Commenting on the study, Dr Maureen Baker, chairwoman of the Royal College of GPs, said: "This report should ring alarm bells for the Government and spur ministers into action to address the crisis in general practice before it's too late.

"For too long GPs have been expected to do more and more for less and less and this perfect storm of rising demand, plummeting resources and not enough GPs can no longer be no longer be ignored.

"GPs and our teams are making more consultations than ever before, and our patients are living longer and with multiple long-term conditions, meaning that our workload is growing in complexity as well as volume.

"GPs are responding to demand by offering different types of appointments, such as phone consultations, but, despite our efforts, demand is rising so acutely that this is having little effect in terms of our workload. And the increasing complexity of our work means that the standard 10-minute appointment is increasingly unfit for purpose.

"But there is a limit to how much more GPs and our teams can do, safely, with the resources available. This pressure is not only bad for GPs, as job satisfaction for general practice plummets, but for our patients, who might be finding it consistently difficult to make a GP appointment. There is also a very real link between rising levels of GP fatigue, and our patients' safety.

"The Government must take note of the College's calls for general practice to receive 11% of the overall NHS budget and urgently implement all aspects of the 10-point plan to build the GP workforce."

Dr Richard Vautrey, deputy chairman of the British Medical Association's GP committee, said: "This study provides clear evidence which supports what every GP and patient knows: GP practices are working harder than ever before, but are struggling to provide even basic levels of care as they are overwhelmed by unsustainable workload.

"In many cases this is beginning to put patients at risk as services become overstretched, while an understaffed GP workforce is being further depleted as staff leave owing to burnout and stress.

"A BMA survey shows that nine out of 10 GP practices are reliant on temporary staff to provide enough appointments to patients, with shortages even being reported amongst these GP locums.

"The Government has to reverse a disastrous approach that has seen the proportion of NHS funding devoted to general practice dropping from 10.5% to 7.5%. This is starving GP practices of resources and exacerbating shortages in appointments. We need an urgent, sustained package of support for general practice that prevents GP services collapsing completely."

A separate study looking into the work of ambulance dispatch staff found that many feel "overloaded and undervalued" and have a high rate of sickness as a result.

The paper, published in the Emergency Medicine Journal, found the average sickness rate for workers in the sector was 6.78% between January and March 2014, compared to a national average sickness rate of 1.6% for men and 2.6% for women in 2013.

Researchers compiled feedback from Emergency Medical Services dispatch staff, who receive information from call handlers, assess the emergency situation and resources available and send help accordingly.
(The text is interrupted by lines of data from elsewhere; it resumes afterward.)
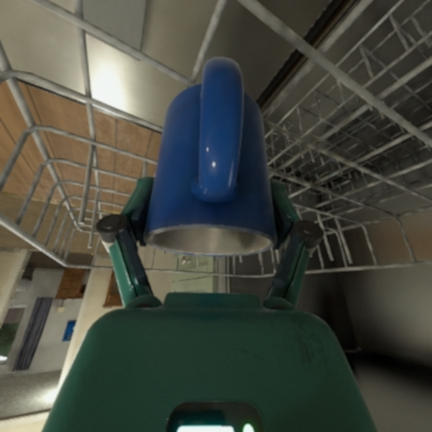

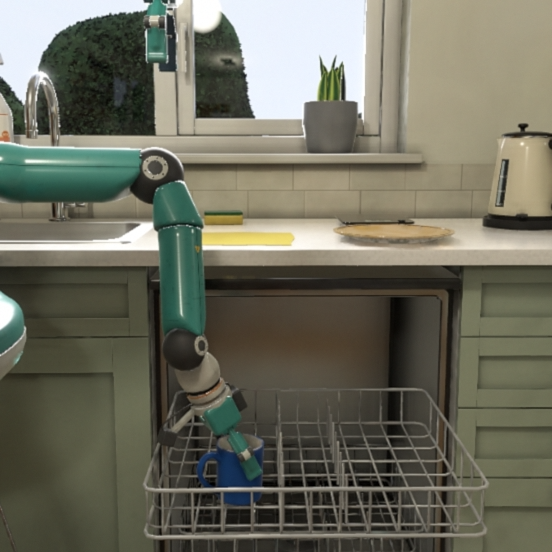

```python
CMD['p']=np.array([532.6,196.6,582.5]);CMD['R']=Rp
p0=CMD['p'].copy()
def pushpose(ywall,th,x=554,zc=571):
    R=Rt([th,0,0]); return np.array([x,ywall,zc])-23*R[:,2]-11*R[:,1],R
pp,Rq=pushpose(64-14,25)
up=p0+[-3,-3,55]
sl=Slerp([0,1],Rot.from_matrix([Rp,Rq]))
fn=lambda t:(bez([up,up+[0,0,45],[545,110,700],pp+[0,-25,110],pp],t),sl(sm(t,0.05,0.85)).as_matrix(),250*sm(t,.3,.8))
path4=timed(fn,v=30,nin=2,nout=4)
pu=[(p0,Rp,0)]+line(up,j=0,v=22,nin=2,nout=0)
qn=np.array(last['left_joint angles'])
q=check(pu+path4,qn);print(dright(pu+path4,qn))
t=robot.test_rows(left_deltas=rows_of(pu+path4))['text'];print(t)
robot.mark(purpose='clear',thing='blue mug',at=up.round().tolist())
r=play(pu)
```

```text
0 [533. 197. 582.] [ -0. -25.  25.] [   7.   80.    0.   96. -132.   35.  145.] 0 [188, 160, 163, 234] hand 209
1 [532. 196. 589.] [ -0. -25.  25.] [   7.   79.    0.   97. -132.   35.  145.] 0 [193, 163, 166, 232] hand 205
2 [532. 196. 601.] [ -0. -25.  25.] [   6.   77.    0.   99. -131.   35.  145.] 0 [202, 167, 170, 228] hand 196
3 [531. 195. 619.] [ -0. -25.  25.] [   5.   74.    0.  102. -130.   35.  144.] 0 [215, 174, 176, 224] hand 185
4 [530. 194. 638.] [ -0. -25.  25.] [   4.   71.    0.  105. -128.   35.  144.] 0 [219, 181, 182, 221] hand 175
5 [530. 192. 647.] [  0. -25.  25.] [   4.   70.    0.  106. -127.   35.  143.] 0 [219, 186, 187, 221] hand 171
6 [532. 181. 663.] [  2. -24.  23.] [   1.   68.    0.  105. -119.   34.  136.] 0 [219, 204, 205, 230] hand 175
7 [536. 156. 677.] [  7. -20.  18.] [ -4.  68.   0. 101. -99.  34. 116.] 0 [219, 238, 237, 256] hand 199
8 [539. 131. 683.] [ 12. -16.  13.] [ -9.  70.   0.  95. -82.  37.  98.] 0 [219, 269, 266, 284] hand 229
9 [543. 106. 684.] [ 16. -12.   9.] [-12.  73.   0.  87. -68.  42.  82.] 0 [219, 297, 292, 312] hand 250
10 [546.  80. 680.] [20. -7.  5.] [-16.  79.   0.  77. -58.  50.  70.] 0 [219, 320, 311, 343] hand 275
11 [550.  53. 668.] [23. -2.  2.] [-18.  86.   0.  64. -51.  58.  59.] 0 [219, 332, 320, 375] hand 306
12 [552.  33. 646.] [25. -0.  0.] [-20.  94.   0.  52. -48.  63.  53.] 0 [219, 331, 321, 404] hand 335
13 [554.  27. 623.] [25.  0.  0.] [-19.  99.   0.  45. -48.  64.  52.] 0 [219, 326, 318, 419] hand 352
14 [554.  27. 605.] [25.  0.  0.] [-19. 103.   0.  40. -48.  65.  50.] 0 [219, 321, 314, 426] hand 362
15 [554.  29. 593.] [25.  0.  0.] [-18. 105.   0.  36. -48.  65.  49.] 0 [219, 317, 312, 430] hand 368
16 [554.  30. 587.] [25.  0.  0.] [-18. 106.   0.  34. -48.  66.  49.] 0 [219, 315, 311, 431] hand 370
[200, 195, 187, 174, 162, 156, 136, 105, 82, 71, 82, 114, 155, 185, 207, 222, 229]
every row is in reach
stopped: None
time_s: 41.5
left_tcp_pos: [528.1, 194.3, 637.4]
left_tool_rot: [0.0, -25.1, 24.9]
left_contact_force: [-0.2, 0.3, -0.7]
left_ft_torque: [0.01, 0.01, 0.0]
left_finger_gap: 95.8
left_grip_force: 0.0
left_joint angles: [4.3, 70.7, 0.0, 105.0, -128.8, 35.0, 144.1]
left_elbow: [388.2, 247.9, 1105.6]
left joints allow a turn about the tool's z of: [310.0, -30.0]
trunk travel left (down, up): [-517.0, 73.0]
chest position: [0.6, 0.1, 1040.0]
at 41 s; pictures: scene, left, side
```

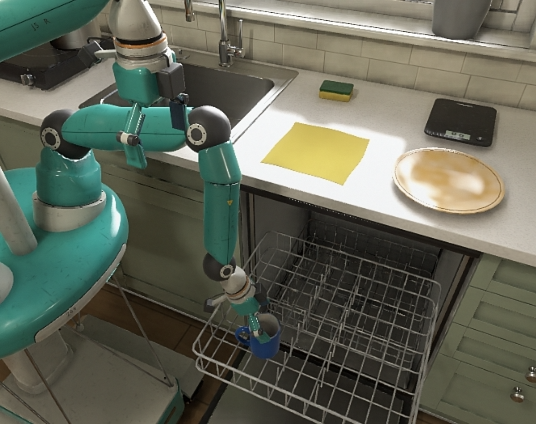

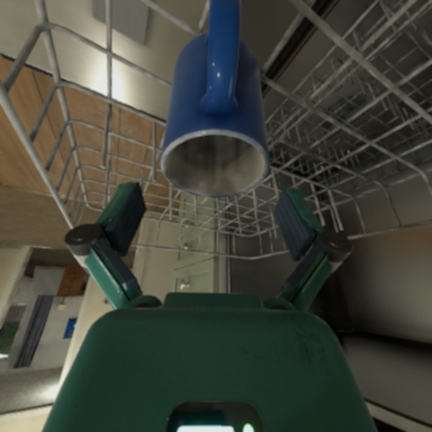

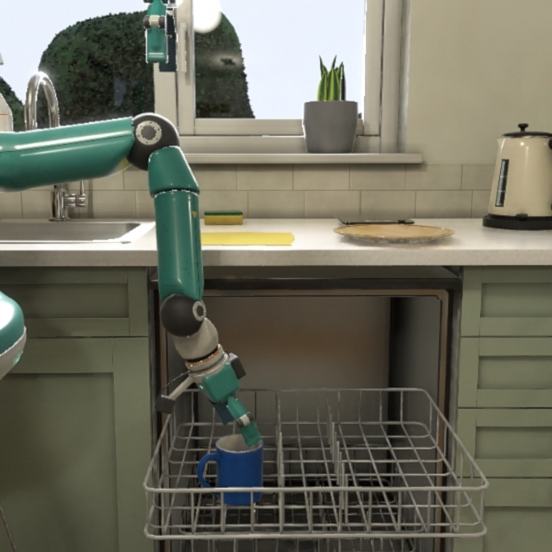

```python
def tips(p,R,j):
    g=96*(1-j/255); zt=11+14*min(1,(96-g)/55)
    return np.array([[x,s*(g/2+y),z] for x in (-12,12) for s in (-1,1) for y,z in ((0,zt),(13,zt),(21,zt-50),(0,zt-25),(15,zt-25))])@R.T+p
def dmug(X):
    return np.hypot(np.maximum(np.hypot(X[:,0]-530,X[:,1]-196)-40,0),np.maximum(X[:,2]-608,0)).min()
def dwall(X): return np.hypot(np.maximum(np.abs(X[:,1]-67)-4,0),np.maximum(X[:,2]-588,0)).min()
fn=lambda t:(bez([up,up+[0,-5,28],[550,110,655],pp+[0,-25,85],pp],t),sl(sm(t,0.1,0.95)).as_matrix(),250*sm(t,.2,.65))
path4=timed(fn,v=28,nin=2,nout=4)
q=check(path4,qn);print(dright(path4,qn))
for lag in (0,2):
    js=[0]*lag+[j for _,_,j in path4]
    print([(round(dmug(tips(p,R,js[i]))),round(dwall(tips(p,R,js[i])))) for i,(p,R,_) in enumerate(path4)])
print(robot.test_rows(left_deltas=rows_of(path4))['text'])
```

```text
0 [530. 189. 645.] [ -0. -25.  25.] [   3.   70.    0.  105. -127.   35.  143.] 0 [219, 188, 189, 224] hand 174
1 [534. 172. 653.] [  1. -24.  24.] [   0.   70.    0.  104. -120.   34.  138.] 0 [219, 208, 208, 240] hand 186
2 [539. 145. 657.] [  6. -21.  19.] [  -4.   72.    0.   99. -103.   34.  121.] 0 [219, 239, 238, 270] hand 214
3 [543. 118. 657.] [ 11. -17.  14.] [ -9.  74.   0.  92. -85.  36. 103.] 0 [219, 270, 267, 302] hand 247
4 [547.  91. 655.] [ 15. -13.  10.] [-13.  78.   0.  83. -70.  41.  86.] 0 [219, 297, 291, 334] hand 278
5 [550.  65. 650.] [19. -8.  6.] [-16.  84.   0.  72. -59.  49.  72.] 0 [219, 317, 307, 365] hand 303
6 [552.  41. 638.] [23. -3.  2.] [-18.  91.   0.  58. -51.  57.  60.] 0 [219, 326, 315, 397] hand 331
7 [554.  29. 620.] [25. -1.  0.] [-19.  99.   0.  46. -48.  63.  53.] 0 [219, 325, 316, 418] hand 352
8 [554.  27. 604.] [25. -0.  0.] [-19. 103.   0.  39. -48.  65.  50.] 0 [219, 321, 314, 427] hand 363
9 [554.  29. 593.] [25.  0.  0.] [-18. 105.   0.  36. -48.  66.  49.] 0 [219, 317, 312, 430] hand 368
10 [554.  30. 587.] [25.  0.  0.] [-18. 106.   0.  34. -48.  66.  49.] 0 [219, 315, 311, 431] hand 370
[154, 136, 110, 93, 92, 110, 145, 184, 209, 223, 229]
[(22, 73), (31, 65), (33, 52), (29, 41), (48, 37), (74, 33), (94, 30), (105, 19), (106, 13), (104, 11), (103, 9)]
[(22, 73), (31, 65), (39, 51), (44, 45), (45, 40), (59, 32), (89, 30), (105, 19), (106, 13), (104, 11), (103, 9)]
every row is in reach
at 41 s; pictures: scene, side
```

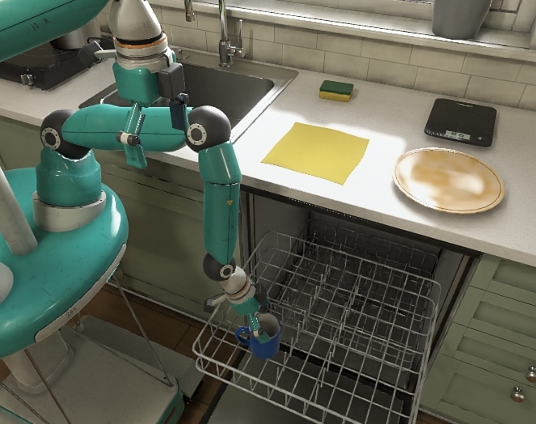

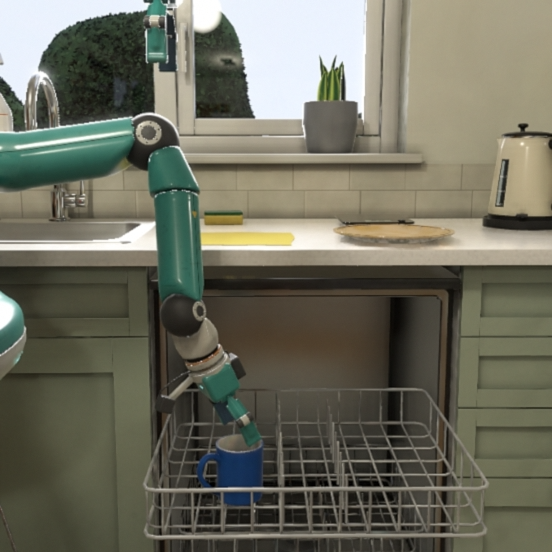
Professor Patricia Schofield, from Anglia Ruskin University, said: "It is a role that requires a split-second decision based on changing factors, with the knowledge that it could be a life-or-death situation. They really are some of the unsung heroes of the NHS.

"The staff interviewed said they enjoy their work and take great pride in the job that they do but admitted that, despite an increasing workload, they felt overlooked and marginalised by other people within their organisation and perceived as 'faceless'.

"With sickness levels among healthcare staff currently the highest in the public sector, it is important to understand the difficulties that these workers face and find ways of reducing the stress they find themselves under."